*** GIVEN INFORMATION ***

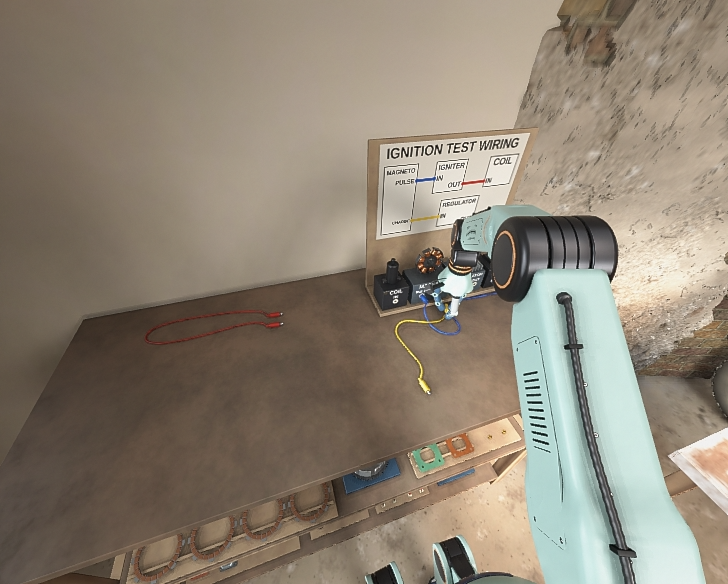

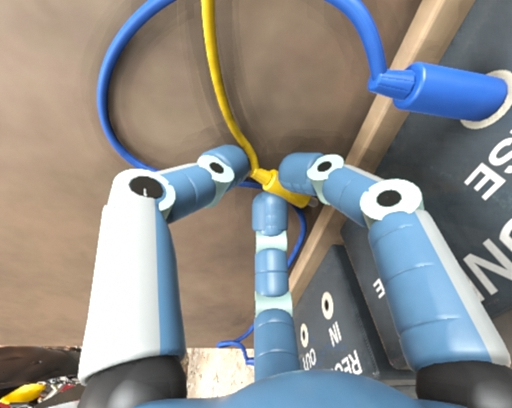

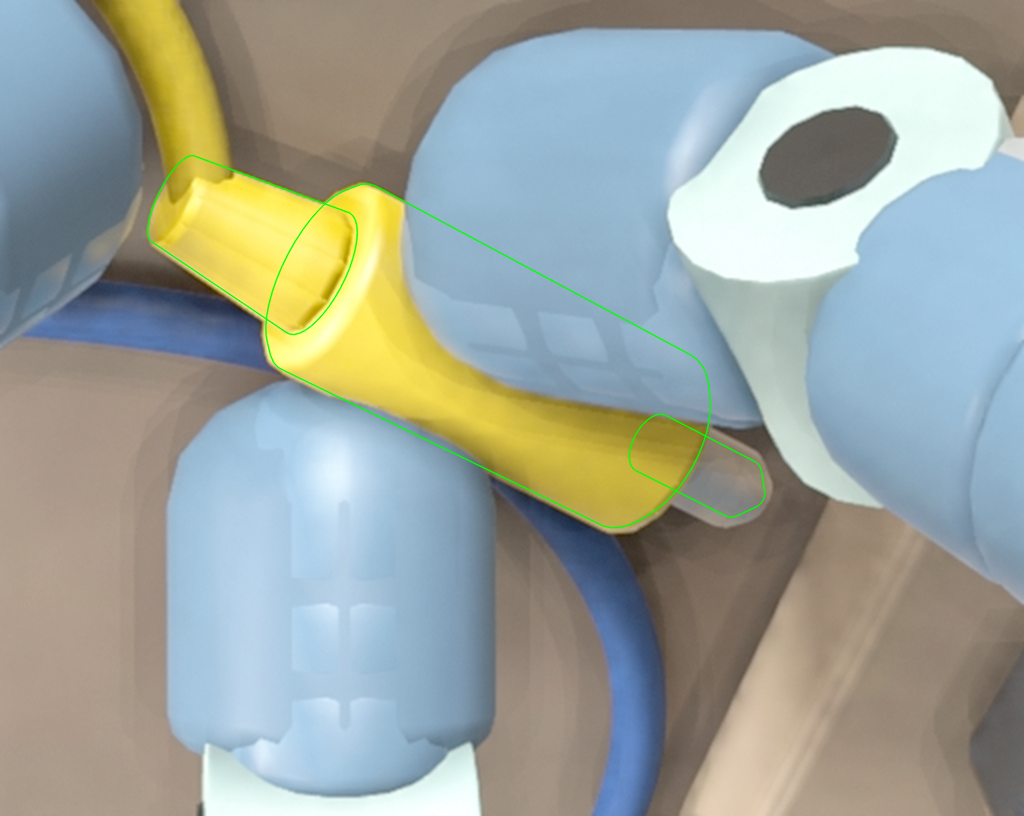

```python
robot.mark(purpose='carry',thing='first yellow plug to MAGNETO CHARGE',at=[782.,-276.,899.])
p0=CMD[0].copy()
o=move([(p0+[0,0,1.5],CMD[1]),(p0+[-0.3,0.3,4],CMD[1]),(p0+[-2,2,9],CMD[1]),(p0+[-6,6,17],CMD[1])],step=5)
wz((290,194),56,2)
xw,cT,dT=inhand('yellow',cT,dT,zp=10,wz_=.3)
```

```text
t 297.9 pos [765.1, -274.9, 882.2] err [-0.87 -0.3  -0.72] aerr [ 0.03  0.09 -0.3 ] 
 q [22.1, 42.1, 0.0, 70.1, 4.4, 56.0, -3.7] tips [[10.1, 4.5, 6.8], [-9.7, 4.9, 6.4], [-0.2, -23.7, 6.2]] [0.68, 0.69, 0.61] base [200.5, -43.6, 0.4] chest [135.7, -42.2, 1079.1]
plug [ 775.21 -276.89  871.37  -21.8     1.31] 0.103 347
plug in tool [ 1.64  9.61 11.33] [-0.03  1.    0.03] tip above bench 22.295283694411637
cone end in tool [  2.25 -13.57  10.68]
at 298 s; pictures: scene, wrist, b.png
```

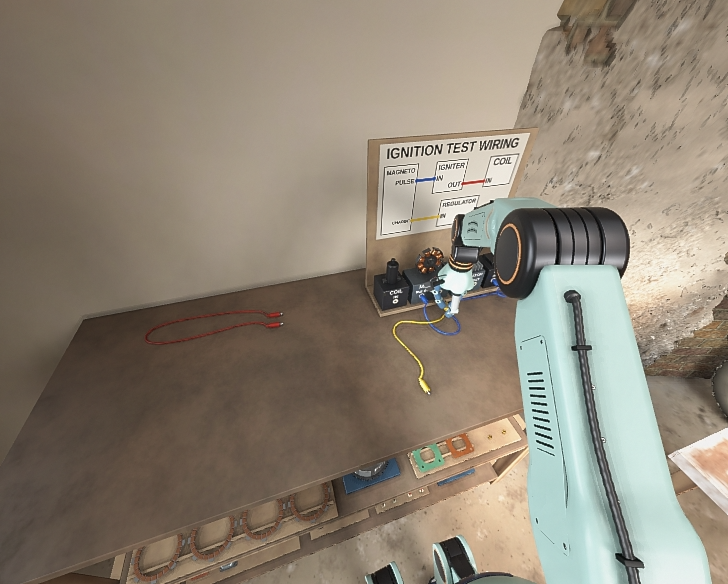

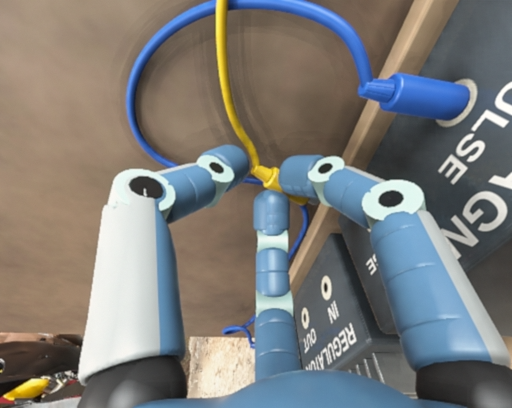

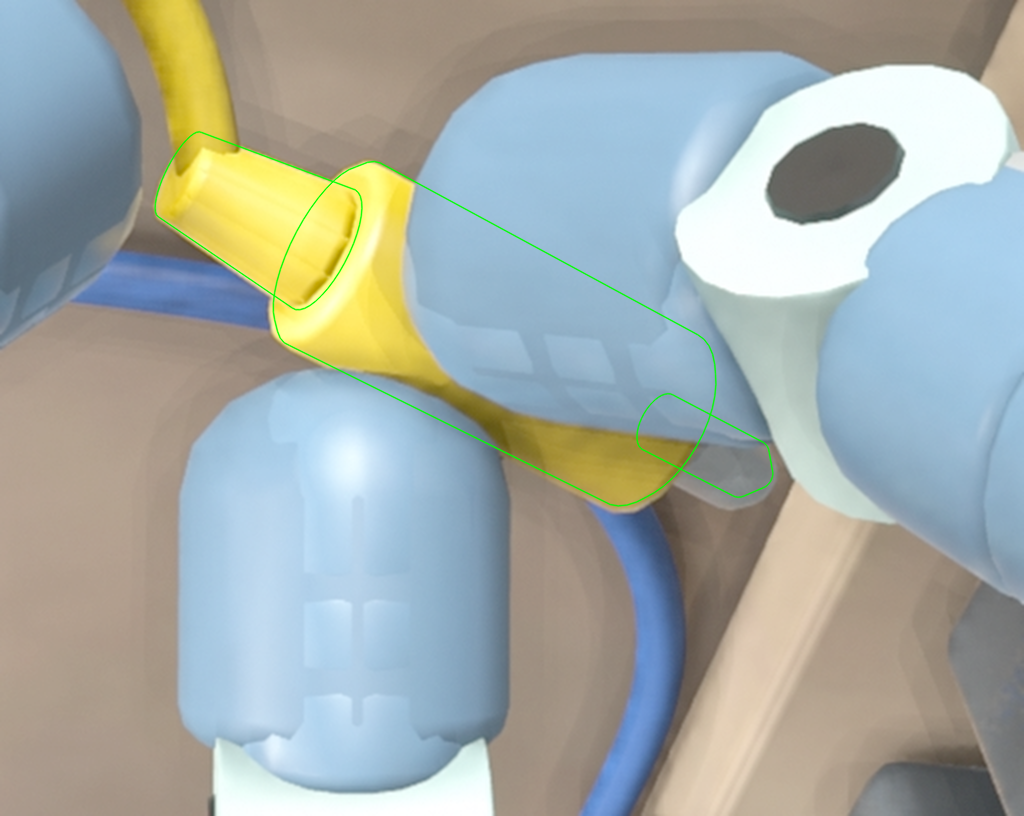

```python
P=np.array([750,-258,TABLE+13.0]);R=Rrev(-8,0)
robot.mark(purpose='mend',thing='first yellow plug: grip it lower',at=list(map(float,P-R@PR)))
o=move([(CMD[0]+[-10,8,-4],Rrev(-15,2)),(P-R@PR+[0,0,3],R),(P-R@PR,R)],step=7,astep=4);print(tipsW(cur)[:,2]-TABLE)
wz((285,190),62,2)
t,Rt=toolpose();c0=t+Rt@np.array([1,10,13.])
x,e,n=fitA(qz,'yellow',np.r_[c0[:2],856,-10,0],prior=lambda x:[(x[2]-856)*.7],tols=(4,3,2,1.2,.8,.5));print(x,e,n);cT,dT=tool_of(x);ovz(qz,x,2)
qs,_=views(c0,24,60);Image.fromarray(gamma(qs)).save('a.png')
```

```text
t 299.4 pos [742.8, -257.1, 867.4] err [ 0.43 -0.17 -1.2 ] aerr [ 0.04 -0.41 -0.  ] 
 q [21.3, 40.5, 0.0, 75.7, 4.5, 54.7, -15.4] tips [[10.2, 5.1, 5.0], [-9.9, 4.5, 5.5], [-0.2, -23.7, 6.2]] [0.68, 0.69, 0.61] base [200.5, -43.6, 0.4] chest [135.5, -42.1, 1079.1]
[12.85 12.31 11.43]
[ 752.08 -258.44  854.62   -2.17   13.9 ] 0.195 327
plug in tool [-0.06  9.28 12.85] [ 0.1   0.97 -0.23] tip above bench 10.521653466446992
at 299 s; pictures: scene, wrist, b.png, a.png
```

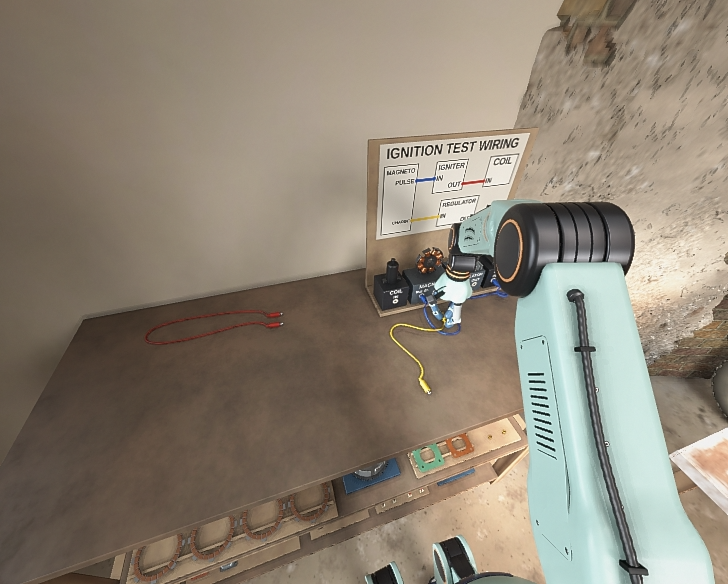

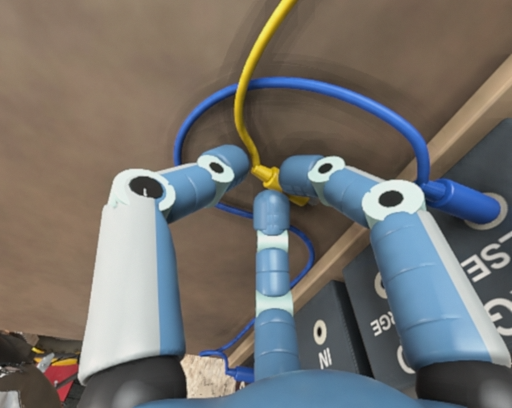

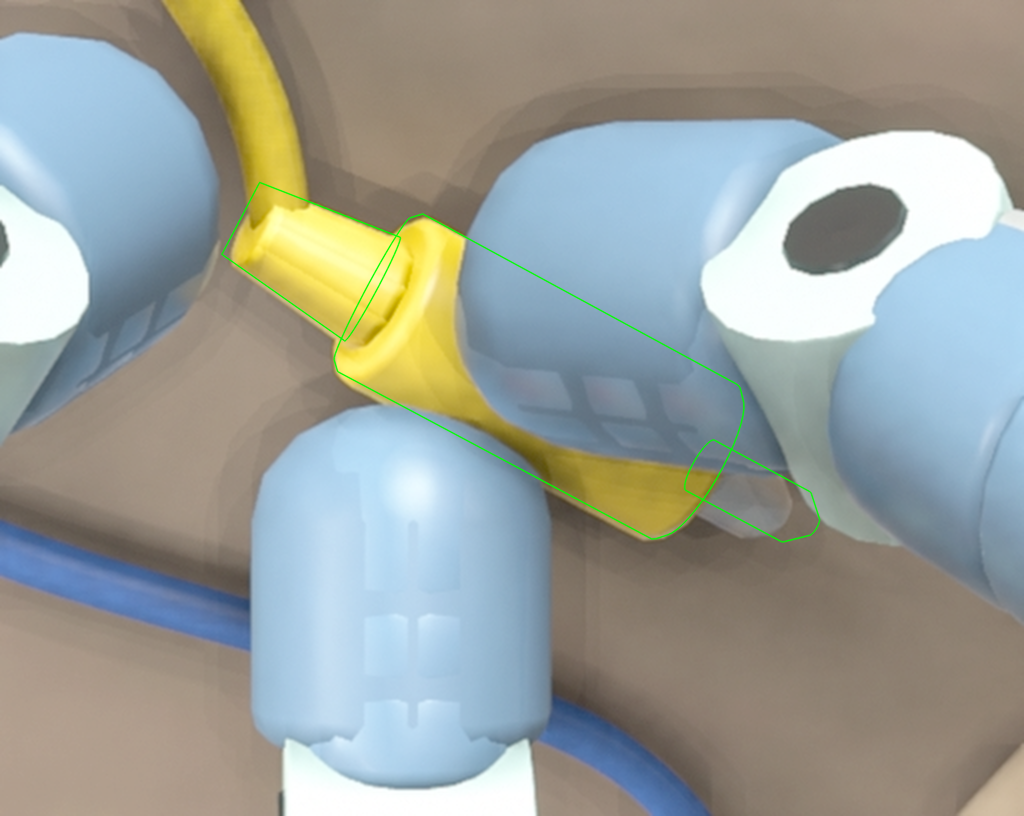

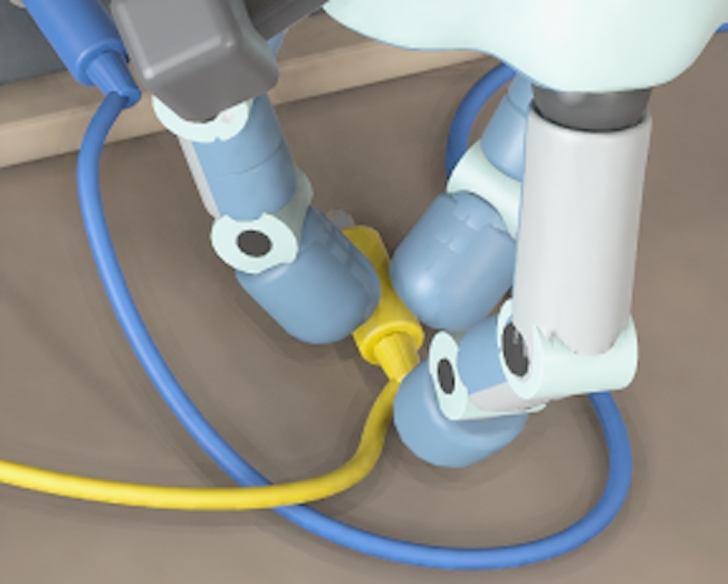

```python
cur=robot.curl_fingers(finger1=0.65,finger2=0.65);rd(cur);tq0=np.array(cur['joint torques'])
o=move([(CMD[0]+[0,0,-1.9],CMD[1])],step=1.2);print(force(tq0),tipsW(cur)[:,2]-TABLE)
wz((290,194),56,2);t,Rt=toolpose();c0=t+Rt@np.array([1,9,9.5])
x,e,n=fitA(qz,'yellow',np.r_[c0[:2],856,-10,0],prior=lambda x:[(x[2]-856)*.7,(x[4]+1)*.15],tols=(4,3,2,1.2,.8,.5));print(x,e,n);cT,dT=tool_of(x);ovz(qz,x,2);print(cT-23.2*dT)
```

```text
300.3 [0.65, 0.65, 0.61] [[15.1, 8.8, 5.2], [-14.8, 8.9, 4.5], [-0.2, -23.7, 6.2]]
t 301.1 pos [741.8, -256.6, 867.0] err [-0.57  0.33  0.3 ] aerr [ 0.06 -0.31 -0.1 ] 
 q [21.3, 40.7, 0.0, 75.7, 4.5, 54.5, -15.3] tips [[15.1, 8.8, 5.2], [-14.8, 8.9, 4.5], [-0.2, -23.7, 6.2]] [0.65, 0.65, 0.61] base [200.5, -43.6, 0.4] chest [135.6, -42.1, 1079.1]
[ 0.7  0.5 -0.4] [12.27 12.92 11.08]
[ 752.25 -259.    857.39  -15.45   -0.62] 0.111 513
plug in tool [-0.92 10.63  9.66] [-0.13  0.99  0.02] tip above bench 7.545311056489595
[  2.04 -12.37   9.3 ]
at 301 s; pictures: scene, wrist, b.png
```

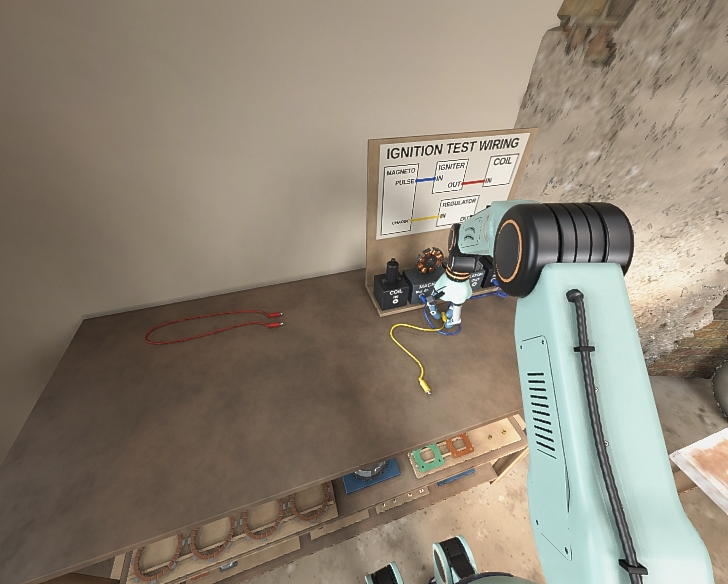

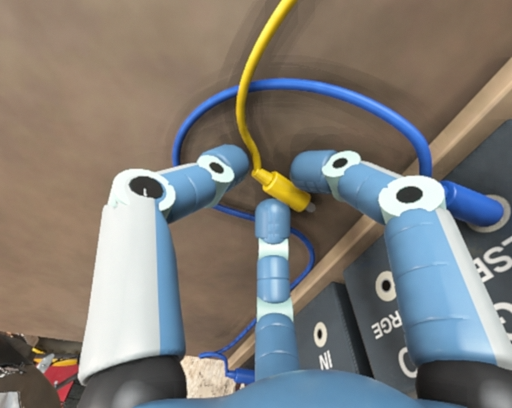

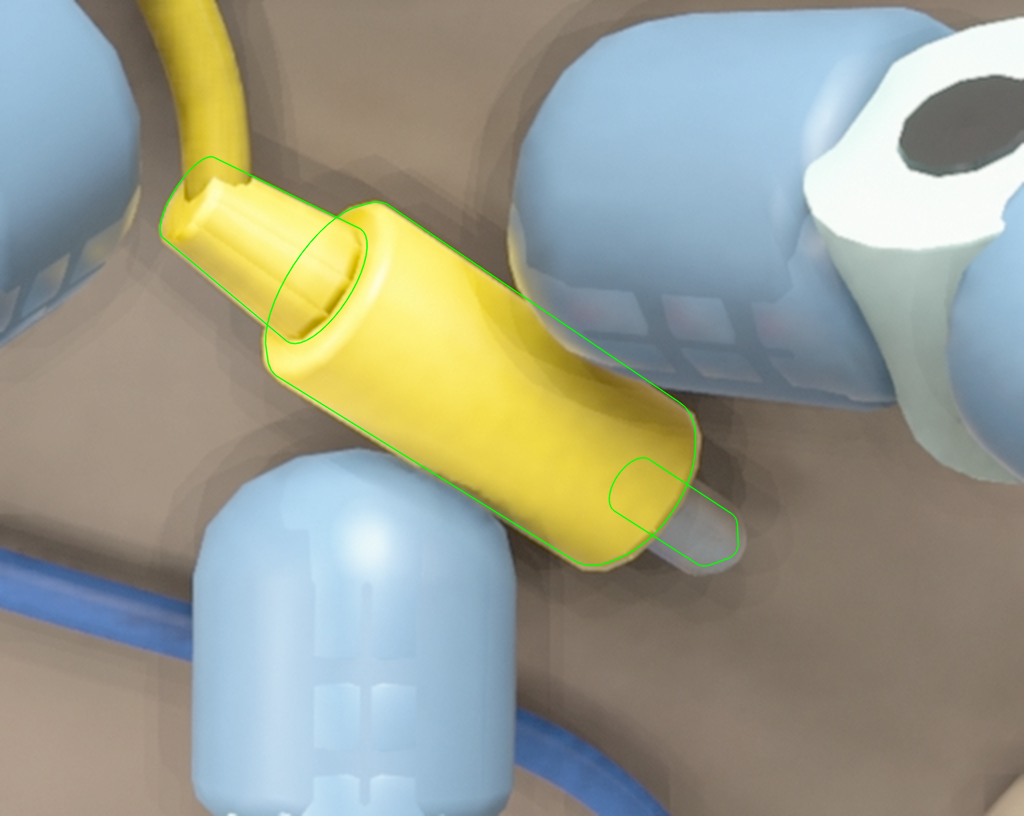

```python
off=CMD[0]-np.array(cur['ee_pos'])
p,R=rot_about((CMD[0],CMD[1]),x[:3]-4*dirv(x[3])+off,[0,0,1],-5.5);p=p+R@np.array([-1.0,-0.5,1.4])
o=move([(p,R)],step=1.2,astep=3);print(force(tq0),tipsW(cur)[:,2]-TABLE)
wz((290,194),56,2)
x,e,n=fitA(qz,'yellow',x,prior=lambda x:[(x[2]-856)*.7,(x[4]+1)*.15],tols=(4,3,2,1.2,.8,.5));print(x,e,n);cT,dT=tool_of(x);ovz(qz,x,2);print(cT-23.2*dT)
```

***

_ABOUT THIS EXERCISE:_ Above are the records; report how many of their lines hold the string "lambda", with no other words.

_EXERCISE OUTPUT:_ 3